Bir süre sonra Y.K.’nın kendisini whatsapp sosyal medya hesabından aradığını aktaran A.Ç. ifadesinde şunları söyledi:

“Y. K. beni whatsapp sosyal medya hesabından arayarak ‘çocuklar denize girdi mi?’ diye söylemesi üzerine bende kendisine hitaben havanın soğuk olduğunu çocukların denize giremeyeceğini söyledim. Yahya KURT bu söylemde kendisi ile görüşmemizde Hüseyin Ergen’in öldürülmesi işinin bitip bitmediğini sordu. Bende işin bitmediğini söyledim. Bana, ‘Siz işi halledin ben gereğini yapacam’ diye whatsaptan attı, Bu mesajı sildim. Telefon incelenmesinde geri döneceğini düşünüyorum. Daha sonra tekrar Y. K.’nun Çolaklı mahallesinde bulunan otelinin ofis bölümünde yüzyüze görüşme yaptık. Bu görüşmede ‘İşi bitirmediniz mi? A. K. beni sıkıştırıyor ne oldu’ diye bana sordu. Bende kendisine ‘bu işin kolay olmadığını biraz zaman alacağını’ söyledim. Bu konu ile ilgili Y.K. ile yüzyüze görüşmelerimizde A.K. hiç yanımızda bulunmamıştır. Y.K. ile bu husustaki görüşmelerimizde bizden gerçekleştireceğimiz olay ile ilgili video fotoğraf görüntülerini istedi. Daha sonra bu süreçte Selahattin Oğuz ‘bugün yarın bu iş biter’ diye bilgi veriyordu. Söz konusu Hüseyin Ergen’in ateşli silah ile yaralama olay günü ben olayı internetten öğrendim.”

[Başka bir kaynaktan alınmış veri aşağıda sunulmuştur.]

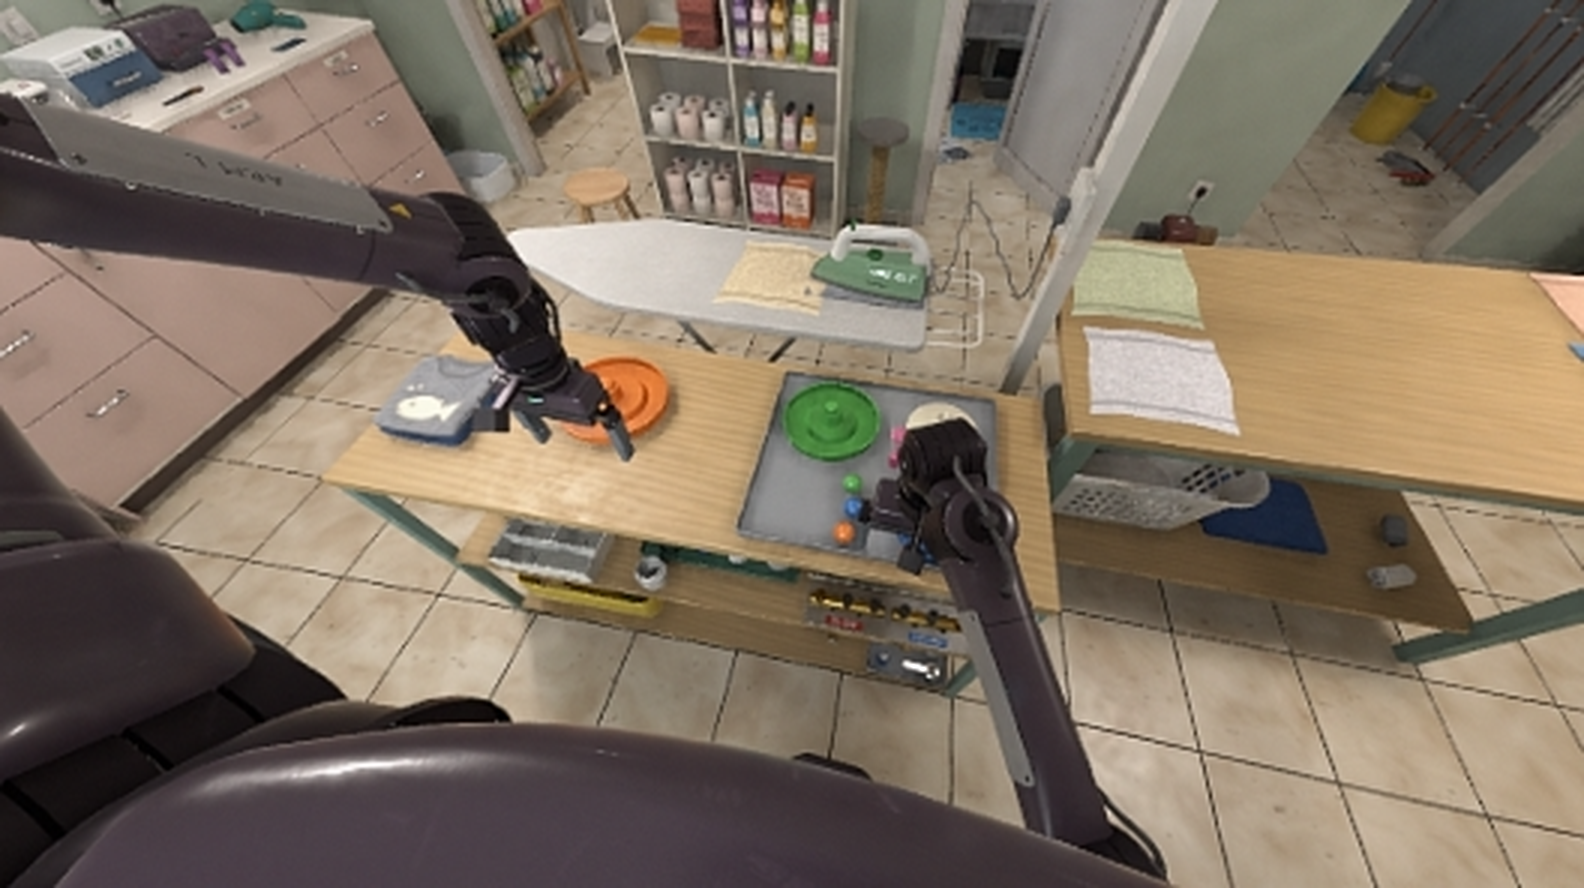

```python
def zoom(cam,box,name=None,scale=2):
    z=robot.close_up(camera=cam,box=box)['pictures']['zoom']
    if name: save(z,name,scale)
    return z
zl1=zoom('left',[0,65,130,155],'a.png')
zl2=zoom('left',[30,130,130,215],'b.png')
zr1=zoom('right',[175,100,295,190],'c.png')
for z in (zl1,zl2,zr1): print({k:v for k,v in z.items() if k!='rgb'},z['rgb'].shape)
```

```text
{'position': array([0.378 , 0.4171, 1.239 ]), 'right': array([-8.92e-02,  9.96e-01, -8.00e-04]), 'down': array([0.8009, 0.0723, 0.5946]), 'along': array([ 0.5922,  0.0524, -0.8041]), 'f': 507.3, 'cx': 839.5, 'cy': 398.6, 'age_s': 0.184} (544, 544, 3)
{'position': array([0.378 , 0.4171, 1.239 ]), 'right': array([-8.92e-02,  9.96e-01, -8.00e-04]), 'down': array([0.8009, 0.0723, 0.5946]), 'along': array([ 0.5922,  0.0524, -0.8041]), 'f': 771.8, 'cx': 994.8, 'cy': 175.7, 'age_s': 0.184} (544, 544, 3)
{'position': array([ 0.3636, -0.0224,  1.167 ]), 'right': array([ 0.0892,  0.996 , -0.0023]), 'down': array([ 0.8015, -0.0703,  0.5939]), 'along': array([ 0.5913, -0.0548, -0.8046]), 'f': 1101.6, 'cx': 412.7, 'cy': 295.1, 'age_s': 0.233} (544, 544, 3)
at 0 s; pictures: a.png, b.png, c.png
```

‘450 BİN LİRAYI SARI TORBADA VERDİ’

Olayın ardından Y.K.’nın oteline giderek yüzyüze görüşme yaptıklarını ve internette buldukları videoyu seyrettirdiğini anlatan şüpheli A.Ç., “Söz verdiğimiz gibi olayı tamamladık bu olayın Hüseyin Ergen’in ayaklarına sıkılması sebebiyle 20 milyon değilde 10 milyon istedim. Y. K. bana hiç bir şey söylemedi. Ancak önden 450 bin lira verilmesi konusunda anlaştık. Ertesi gün Y.K.’nın Antalya’daki evine giderek yüzyüze görüşme yaptık. Kendisi, anlaştığımız 450 bin lirayı kendi eli ile sarı torba içerisine koyarak hana verdi. Kendisine bu miktarın az olduğunu konuştuğumuz miktarın tekrar verilmesini istedim. Kendisini de ‘bana şimdi o kadar param yok’ diyerek veremeyeceğini söyledi. Bende firari olan Selahattin Oğuz’da vermek için parayı aldım. Y.K.’nın şoförüyle evden ayrıldım. Selahattin Oğuz’a 350 bin lirasını verdim” dedi.

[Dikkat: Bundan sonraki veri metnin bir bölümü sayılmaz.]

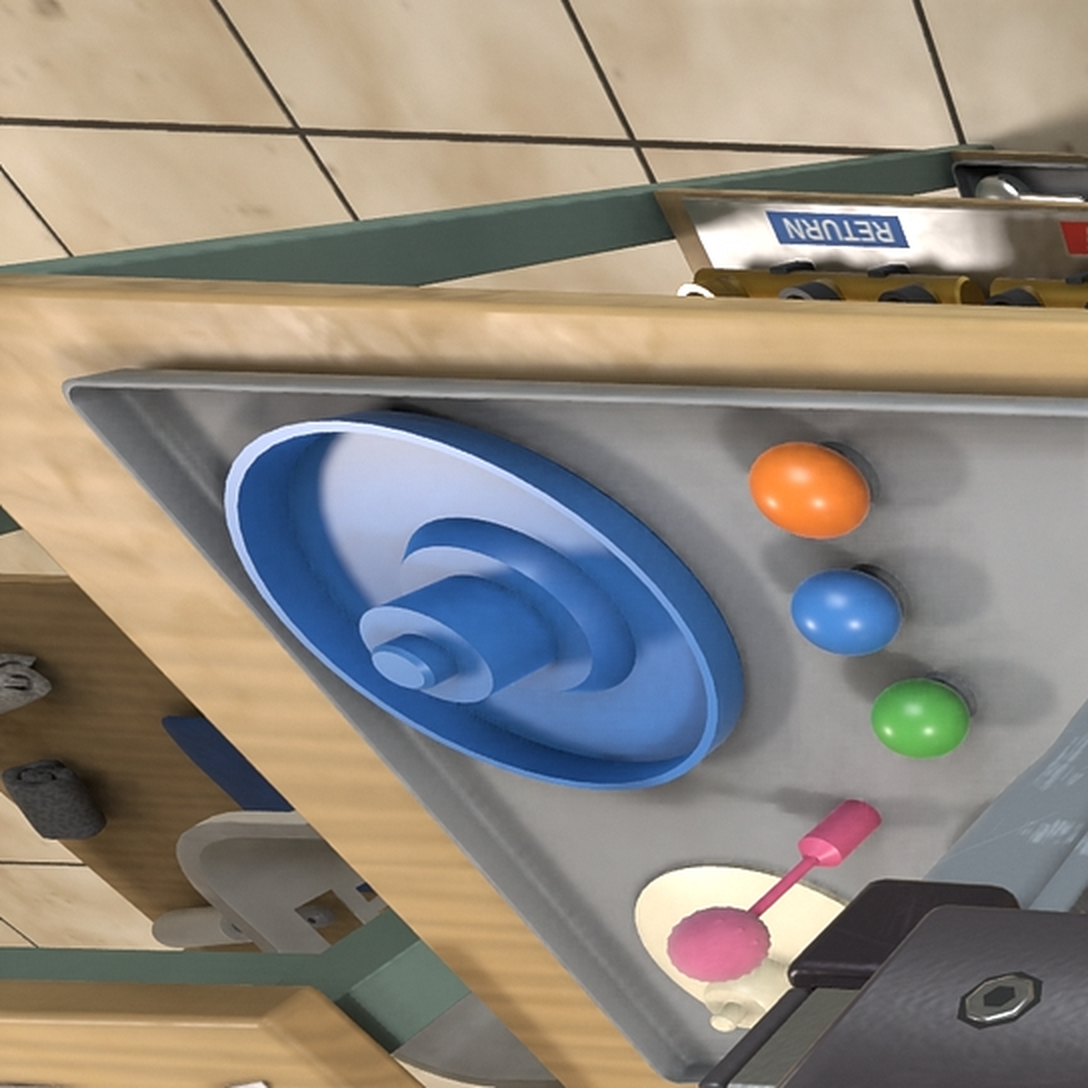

‘PARADA ANLAŞAMADIK, İTİRAFÇI OLDUM’

Ödeme konusunda daha sonra Y.K.’nın evinin bahçesinde 2 arkadaşının da yanında olduğu halde uzun bir görüşme ve pazarlık yaptıklarını, Y.K.’nın kendisine ‘en son vereceği miktarın 3 milyon lira olduğunu’ söylediğini aktaran A.Ç., “Bende bizim hak ettiğimiz paranın 10 milyon lira olduğunu söyledim. Ancak daha sonra 5 milyon liraya düştüm. Y.K.’nın bana bu miktarı da vermeyeceğini söylemesi üzerine yanımda bulunan arkadaşlarla birlikte geldiğimiz oradan ayrıldık. Y.K.’nın bize Hüseyin’in para karşılığı öldürmeye çalışıp bizimde ayaklarından vurmamızdan dolayı istediğimiz 5 milyon lirayı vermemesi üzerine karakola gelerek samimi ikrarda bulunmaya karar verdim” dedi.